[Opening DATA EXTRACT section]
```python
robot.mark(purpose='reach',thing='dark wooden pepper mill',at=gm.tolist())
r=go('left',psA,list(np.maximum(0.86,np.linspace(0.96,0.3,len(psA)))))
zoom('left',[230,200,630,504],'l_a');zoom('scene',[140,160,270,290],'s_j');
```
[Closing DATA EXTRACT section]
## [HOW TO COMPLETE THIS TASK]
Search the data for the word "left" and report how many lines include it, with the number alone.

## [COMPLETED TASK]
2